De son côté, Paris a exigé le gel des investissements économiques dans ce pays ; car, affirme Patrick Baudouin au nom de la Fédération internationale des droits de l’homme, "contrairement à ce que dit Total, tout l’argent va dans la poche des généraux et non à la population". Commentant le gel des investissements décidé par la France, Ségolène Royal l’a qualifié de "premier geste".

Elle en attend d’autres donc et on est d’autant plus fondé à lui emboîter le pas que rupture pour rupture, c’est au pied de ce mur-là qu’on attend le maçon Sarkozy, surtout que c’est son ministre des Affaires étrangères, Bernard Kouchner, qui est le père de l’ingérence humanitaire. "Kouchner, où est ton ingérence humanitaire ?", le lui ont donc rappelé très à propos la centaine de personnes qui ont manifesté devant l’ambassade de Birmanie à Paris jeudi après-midi pour protester contre la répression en cours dans ce pays.

Un gel qui était d’autant plus attendu qu’avec ceux de Pékin, les investissements de Total, qui y construit un oléoduc sans exiger des autorités des concessions en matière de droits de l’homme, au moins jusqu’au rapport Kouchner, commandité par la société pétrolière, portent à bout de bras le régime aux abois de Rangoun ; les militaires ayant sérieusement peur cette fois-ci de perdre leur pouvoir, même si le peuple birman, qui ne veut plus avoir que le droit de souffrir tranquillement sous leur joug, a peur de lever davantage la tête, et il y a de quoi : il y a 10 ans, le journaliste birman Win Tin, 75 ans, n’y a-t-il pas écopé d’une peine supplémentaire de 7 ans de gnouf pour... "possession de feuilles et d’un stylo" ?
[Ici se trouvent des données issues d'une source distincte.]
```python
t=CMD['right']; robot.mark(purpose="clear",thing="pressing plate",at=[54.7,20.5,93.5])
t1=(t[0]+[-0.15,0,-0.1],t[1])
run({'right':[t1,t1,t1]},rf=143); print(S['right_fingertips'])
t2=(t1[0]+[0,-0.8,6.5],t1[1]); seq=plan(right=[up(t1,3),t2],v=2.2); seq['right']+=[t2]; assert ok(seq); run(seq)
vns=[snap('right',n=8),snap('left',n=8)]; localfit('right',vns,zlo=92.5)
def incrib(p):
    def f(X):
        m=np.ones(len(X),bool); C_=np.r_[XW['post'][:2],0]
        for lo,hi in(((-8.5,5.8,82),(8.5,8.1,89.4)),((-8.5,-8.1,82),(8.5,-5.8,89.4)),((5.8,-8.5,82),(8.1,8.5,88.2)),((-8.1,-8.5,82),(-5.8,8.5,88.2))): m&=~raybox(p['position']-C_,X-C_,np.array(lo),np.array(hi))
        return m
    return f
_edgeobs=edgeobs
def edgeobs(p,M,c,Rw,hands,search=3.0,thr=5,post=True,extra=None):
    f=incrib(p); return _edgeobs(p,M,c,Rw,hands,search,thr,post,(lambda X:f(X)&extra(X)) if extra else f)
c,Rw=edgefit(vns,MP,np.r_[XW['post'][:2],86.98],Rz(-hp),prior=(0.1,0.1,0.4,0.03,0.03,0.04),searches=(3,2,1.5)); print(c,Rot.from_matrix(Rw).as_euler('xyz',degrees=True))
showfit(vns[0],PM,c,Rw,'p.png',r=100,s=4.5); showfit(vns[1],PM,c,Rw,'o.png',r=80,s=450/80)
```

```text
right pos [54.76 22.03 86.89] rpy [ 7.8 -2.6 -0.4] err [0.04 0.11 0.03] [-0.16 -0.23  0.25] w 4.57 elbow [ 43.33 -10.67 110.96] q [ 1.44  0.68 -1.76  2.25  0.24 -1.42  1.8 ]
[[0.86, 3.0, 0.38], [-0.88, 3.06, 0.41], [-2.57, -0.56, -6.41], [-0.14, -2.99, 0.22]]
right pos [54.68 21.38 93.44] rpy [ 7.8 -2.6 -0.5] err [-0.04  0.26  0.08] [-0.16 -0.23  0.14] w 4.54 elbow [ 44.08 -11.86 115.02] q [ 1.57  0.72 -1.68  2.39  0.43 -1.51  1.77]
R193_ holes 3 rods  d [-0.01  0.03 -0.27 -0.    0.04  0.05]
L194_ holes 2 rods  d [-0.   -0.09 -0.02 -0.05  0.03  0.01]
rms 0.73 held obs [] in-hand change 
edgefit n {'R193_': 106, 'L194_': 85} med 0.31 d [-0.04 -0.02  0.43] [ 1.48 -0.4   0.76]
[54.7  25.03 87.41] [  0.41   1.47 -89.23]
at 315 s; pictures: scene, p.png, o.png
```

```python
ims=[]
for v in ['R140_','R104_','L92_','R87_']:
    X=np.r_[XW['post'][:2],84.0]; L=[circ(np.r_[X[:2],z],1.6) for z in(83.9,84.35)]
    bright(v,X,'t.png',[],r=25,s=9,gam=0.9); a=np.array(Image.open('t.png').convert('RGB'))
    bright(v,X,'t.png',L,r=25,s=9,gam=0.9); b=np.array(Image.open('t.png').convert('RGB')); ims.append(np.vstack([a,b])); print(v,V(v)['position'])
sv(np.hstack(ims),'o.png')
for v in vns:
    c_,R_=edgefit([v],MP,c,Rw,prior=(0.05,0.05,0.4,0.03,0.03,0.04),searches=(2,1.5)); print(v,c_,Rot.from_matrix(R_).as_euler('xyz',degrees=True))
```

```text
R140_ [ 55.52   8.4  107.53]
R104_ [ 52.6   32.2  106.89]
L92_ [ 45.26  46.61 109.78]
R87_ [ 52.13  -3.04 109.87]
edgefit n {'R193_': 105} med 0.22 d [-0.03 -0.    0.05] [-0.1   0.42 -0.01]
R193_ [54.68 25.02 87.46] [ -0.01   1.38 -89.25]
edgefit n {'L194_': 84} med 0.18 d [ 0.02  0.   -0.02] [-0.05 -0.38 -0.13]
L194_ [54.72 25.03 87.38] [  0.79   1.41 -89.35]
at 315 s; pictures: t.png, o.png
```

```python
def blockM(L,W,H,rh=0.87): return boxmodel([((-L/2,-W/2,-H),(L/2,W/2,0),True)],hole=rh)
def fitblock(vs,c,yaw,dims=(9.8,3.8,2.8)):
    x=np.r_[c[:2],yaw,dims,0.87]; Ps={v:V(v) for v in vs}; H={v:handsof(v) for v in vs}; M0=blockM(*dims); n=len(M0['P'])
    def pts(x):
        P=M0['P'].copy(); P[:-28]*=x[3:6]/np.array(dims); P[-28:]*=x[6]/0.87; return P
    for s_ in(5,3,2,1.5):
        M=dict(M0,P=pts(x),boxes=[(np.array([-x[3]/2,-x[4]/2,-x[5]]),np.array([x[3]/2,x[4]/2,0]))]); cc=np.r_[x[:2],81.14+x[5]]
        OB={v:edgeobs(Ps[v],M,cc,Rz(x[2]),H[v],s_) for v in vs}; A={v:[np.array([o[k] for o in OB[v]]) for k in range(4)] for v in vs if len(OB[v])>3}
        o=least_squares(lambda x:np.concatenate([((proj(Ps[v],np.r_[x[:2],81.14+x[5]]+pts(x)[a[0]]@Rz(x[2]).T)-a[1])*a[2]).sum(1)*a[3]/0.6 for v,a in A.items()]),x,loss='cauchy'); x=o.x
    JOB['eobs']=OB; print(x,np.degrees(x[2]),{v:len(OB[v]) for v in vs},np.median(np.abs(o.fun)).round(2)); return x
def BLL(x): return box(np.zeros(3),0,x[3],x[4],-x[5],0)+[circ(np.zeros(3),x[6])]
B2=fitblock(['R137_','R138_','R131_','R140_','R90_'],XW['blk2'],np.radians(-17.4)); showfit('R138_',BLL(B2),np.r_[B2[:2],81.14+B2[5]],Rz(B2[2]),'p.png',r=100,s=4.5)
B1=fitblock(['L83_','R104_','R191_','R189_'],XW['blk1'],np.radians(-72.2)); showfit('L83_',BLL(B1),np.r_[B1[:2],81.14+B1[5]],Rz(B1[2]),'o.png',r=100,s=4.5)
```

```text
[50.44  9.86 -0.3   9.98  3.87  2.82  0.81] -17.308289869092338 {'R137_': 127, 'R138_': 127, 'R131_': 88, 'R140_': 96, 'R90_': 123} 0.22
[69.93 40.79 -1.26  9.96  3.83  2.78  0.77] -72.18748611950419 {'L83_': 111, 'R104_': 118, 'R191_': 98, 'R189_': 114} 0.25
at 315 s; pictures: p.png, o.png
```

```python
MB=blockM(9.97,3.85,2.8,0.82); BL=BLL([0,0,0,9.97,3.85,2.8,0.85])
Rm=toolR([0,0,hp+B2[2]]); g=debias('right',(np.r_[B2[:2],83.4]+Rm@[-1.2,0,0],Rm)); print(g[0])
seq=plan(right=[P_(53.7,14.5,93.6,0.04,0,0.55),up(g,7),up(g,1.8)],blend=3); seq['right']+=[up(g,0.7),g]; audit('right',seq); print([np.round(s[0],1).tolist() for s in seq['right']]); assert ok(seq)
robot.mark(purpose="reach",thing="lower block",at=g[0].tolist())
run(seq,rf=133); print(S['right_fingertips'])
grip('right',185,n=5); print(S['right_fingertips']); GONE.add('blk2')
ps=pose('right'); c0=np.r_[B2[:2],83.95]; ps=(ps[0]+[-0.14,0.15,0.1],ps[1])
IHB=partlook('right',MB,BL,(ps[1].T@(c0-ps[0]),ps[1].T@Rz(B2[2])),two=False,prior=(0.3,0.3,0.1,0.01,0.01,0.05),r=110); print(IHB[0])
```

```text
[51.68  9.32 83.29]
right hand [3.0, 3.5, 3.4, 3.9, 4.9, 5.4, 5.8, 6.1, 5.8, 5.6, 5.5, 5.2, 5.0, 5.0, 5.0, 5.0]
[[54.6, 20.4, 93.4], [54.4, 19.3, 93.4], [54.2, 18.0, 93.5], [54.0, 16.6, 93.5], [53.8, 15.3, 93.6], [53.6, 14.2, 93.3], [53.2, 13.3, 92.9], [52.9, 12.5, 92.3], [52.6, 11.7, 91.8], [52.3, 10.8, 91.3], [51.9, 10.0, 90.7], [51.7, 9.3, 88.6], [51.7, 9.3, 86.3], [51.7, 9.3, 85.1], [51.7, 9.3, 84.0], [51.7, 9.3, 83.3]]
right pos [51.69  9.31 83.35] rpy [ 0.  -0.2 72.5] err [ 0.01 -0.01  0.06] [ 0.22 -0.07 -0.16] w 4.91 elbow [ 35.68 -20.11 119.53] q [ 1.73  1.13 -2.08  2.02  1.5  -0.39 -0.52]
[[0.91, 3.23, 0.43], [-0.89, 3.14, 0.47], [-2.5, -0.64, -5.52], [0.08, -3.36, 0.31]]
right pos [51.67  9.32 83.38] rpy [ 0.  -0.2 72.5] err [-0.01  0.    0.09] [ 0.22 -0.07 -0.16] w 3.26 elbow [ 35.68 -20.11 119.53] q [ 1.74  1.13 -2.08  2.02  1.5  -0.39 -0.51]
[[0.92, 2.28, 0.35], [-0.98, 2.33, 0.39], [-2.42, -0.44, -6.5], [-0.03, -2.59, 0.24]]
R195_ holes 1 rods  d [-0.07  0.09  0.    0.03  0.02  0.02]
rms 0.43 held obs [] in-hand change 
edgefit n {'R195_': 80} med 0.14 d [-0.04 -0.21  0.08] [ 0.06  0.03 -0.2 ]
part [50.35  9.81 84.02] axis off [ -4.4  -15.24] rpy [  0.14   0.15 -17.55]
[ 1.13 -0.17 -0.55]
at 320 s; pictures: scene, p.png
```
Et surtout, cerise sur le gâteau, les massacres de ’98 (3000 morts) sont encore frais dans les mémoires. Voilà le régime que soutient Pékin et qui, pour empêcher la diffusion hors de Birmanie d’informations, de photos ou de vidéos sur la répression en cours, vient de jeter sur le pays la chape du silence, prélude à une plus grande chape de plomb si rien fait. Malheureusement, à voir la position obstinée de la Russie et de la Chine sur la question au Conseil de sécurité, les Birmans pourraient mettre du temps à voir le bout du tunnel.

D’autant plus que, s’agissant particulièrement de la Chine, elle se sent comme obligée de défendre bec et oncles son régime alter ego birman, qui, rappelons-le, avait commis les massacres des manifestants de ’98 seulement quelques mois avant l’hécatombe grandeur nature de la place Tian’anmen, tant les deux gouvernements sont des frères siamois, qui font cause commune. L’immoralité de la diplomatie de Pékin, qui a longtemps fait cavalier seul au Conseil de sécurité dans le dossier du Darfour, n’explique-t-elle pas d’ailleurs qu’à ce jour la force ONU-UA n’en soit encore qu’au début du commencement de l’entrée en matière ?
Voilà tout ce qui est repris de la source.